Pim, pam, pum... Valencia arde en fiestas, nunca mejor dicho al considerar la quema que les espera a sus ninots, destino que nunca he llegado a comprender: si yo fuera el creador de la falla a la que van a prender con una cerrilla, me parapetaría para defenderla como santa Juana de Arco, aunque sin arriesgar más de lo previsto, no se me vaya a chamuscar la barba.

España no se entiende sin sus fiestas patronales. Las hay por casi todo el mundo (las razones no suelen ser sacras, como las nuestras, salvo en los países de raigambre católica), con su baile bajo la carpa, fuegos artificiales, concurso de pepinillos en vinagre o de tartas de zanahoria, homenajes a la cerveza y festivales en los que los hombres, a mano o con motosierra, se retan para comprobar quién es capaz de lonchear más veces un largo tronco en un tiempo determinado. Y las rifas y los cacharritos de feria, con manzanas caramelizadas y algodones de azúcar, batallas de comer donuts y escarapelas para la vaca del año. Pero no es lo mismo.

En España demostramos a lo largo del año -sobre todo desde el arranque de la primavera y hasta mediados del otoño- que sabemos celebrar la protección de la Virgen (en sus numerosas advocaciones) y los santos, nada que ver con esa imagen mustia con la que se pretende desdibujar a los cristianos.
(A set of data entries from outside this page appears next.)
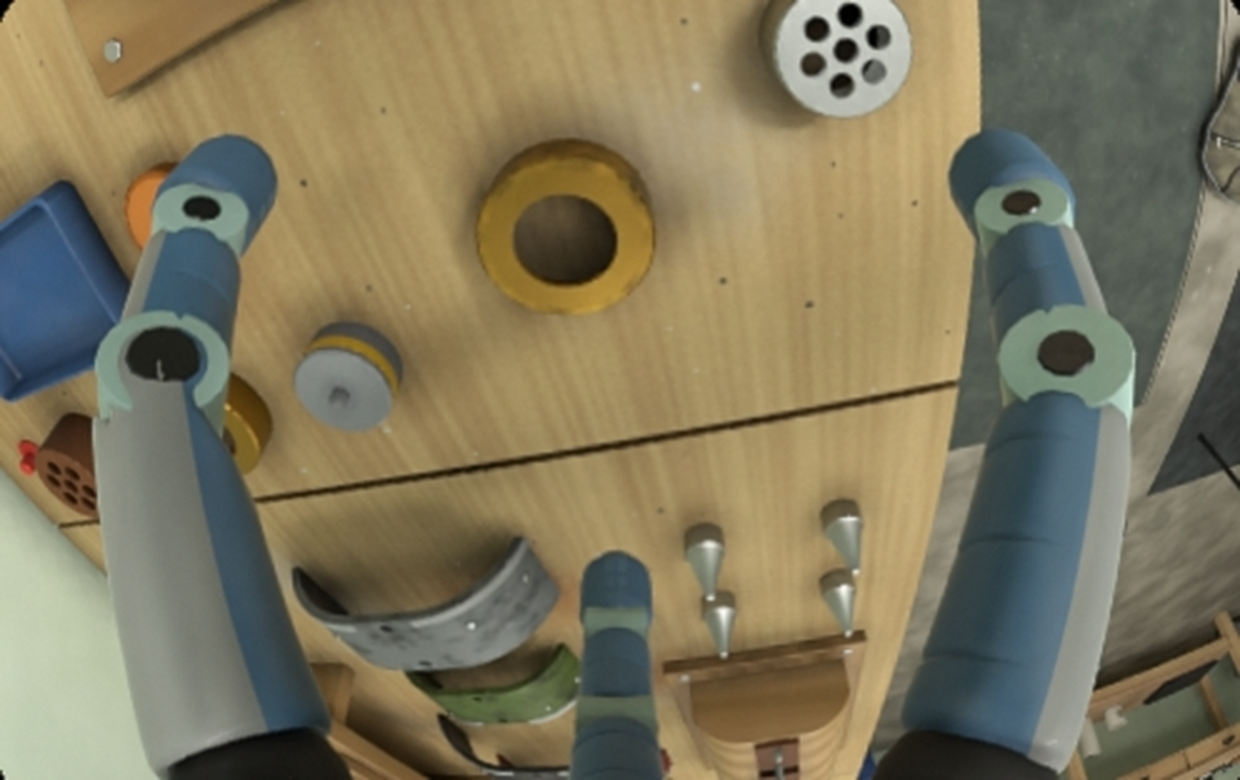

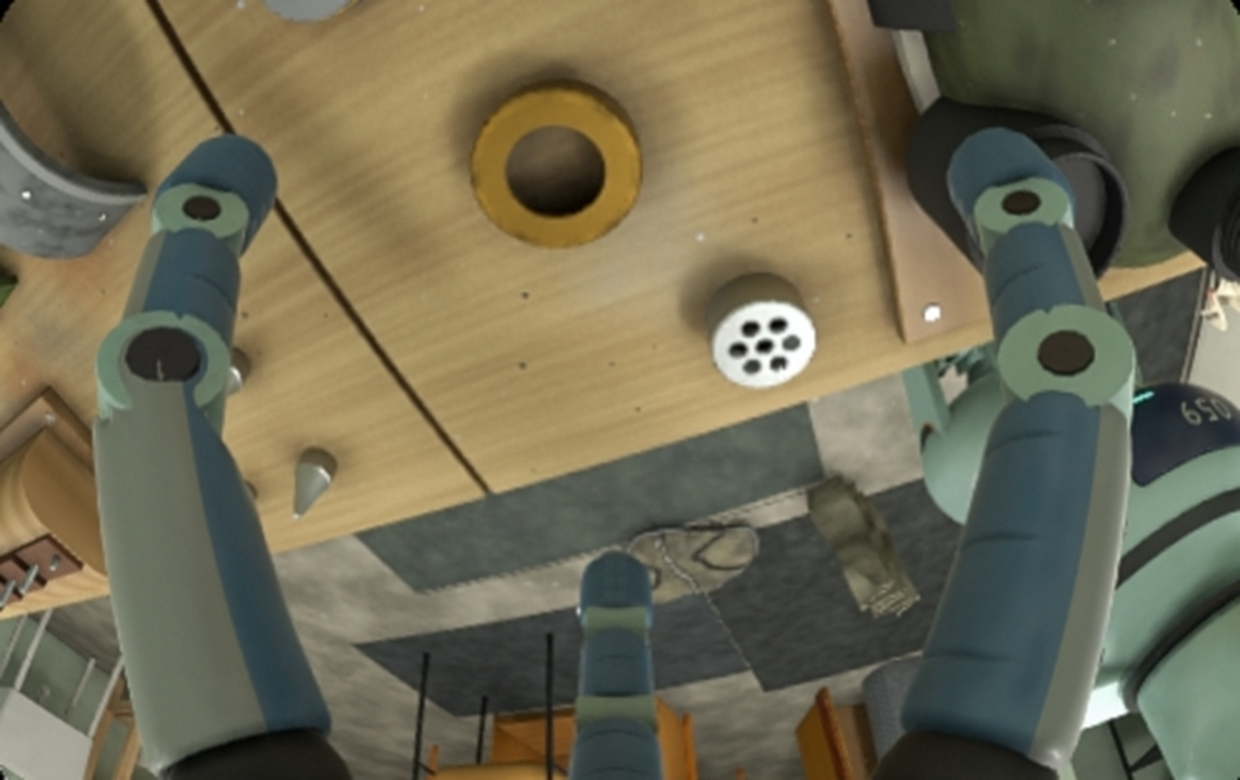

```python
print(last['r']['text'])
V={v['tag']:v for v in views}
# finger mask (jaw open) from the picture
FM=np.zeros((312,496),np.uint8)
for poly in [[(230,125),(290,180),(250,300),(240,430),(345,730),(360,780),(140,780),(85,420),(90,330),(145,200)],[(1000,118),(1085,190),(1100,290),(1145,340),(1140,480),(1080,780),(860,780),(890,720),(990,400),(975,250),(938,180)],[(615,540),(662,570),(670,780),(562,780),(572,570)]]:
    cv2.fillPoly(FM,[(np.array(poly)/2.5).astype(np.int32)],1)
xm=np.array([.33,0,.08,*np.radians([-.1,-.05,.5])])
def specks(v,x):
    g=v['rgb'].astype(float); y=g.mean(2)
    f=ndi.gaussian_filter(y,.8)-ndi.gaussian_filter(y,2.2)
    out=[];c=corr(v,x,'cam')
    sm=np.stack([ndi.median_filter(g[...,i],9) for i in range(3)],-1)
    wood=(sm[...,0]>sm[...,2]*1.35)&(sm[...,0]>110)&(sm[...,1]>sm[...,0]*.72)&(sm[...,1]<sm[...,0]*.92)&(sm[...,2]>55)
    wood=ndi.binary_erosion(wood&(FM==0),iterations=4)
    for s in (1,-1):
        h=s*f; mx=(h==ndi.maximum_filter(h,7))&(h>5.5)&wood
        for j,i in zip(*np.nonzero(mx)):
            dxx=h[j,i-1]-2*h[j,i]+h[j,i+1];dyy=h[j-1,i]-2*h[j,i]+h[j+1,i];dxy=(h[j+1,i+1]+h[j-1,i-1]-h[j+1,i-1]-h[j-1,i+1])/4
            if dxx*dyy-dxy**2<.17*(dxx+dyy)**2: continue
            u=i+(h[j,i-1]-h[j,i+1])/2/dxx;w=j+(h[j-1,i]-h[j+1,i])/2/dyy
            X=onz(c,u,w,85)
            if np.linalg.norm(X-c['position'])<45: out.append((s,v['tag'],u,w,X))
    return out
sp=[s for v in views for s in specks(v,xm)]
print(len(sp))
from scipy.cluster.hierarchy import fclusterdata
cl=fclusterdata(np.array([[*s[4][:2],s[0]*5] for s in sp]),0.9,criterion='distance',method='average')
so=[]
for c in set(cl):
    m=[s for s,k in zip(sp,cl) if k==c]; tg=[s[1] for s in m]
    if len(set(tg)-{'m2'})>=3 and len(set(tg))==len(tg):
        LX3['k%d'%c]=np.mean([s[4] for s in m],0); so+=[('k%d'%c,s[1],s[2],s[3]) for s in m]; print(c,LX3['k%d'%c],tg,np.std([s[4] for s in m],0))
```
Y lo celebramos con misas mayores, claro, pero también con jolgorios profanos, que van del chunda-chunda de las orquestas móviles (¡que no se pierda el pasodoble!), al pañuelo anudado al cuello; del vino peleón a la sangría que todo lo disimula; del petardo más o menos chistoso, a las curiosidades de cada ciudad, de cada pueblo; de la noria sospechosa de no tener todas las tuercas bien apretadas, a la novillada en la que los torerillos llegan caminando desde la pensión.

Valencia ha descorchado la temporada de jolgorio (con permiso de los pueblos que celebraron a san Blas, a la Candelaria y a otros santos madrugadores); los hoteles se encuentran a reventar y por las calles no cabe un alma. ¡Que no decaiga la alegría!